Cars for Latin American market dangerously ill-equipped.
Mexico manufactures three million cars per year, making the country the fourth largest auto exporter in the world. But here’s the the thing: Mexico has no brands of its own.
No, according Associated Press reporter Adriana Gomez Licon it’s global companies “like General Motors and Nissan” who comprise the booming Mexican auto industry, and the quality of what those companies make depends on what countries the end products are being shipped to. The reporter states:
Vehicles destined to say in Mexico or go south to the rest of Latin America carry a code signifying there’s no need for anti-lock braking systems, electronic stability control, or more than two air bags, if any, in its basic models.
The exact same cars, however, if being shipped to the U.S. or Europe are as fully-equipped with safety equipment as their destination countries require.
In the last ten years auto fatalities in Mexico have increased by 58 percent while U.S. car deaths have decreased 40 percent.
So is this an ethical problem for the auto manufacturers who are saving millions of dollars at the cost of Latin American lives, or is this a regulatory matter for each country?

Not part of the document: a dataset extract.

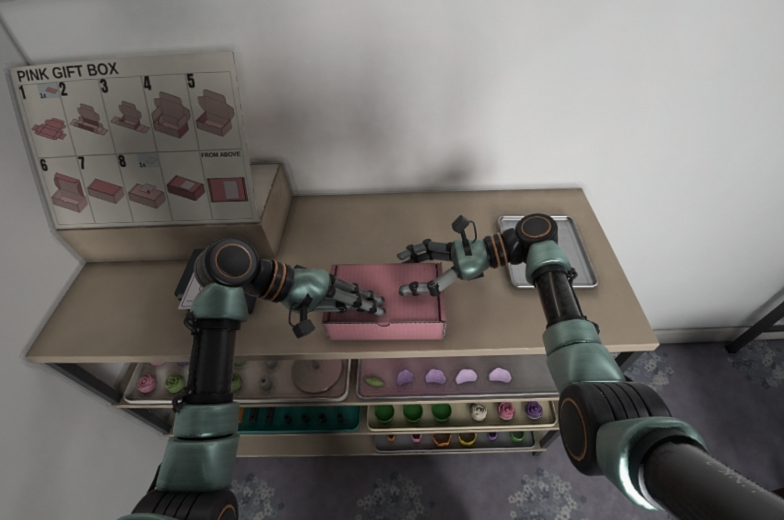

You can read the full story here.
photo bettyx1138 / Flickr
Hi, that is true we moved from Mexico to USA and we brought our mexican car a ford fiesta. It seems that all the Fiesta in USA were manufactured in Mexico, but there are a lot of differences as you described above, besides a mexican car costs more in Mexico than in USA with less equipment. I think that big companies just follow or take advantage of our poor government system, so we must stop corruption and then as mexicans we can demand the same quality to big companies.